Funeral Processions are Dying

by J-Touchette

To find out what the rules are in your town or city, talk to your funeral director who will be familiar with the rules.

Funeral processions are a time-honored tradition, and as a show of respect, other motorists pull over and stop on the sides of roads to honor the dead. A procession doesn’t need to obey traffic laws and can run red lights. They always have a police escort.

Sorry, that’s a description of several years ago. Now it seems, police departments across the US are not giving escorts to these funeral goers. The police forces no longer have the money to participate due to the economic problems the country is having. In addition, small towns don’t have forces large enough to accommodate every funeral.

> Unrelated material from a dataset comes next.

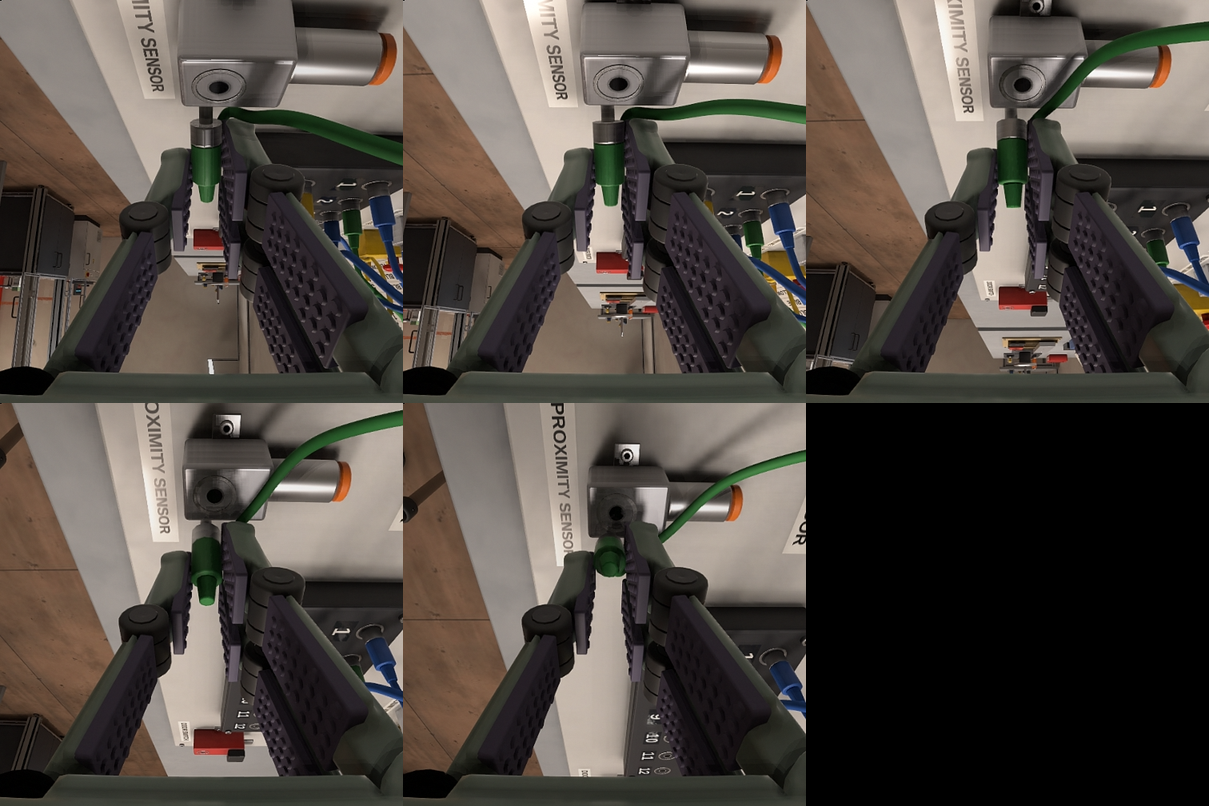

Some police have begun to charge for funerals, the price is around $150 per escort, and each escort comes with two cars. Some cities have even declared that all members of a procession must obey all traffic laws, which has led to a huge decrease in the tradition. Most police are still providing escorts to fallen officers, fire fighters and soldiers who have been killed in the line of duty. A concession is also usually made for unusually large funerals, where there is a danger to public safety that would require the presence of an officer.

The police may not be providing many escorts anymore, but some funeral homes are providing their own. Unfortunately courts have ruled that police or funeral home leading a procession may be liable for any accidents that occur during the drive, and that has some funeral homes hesitating.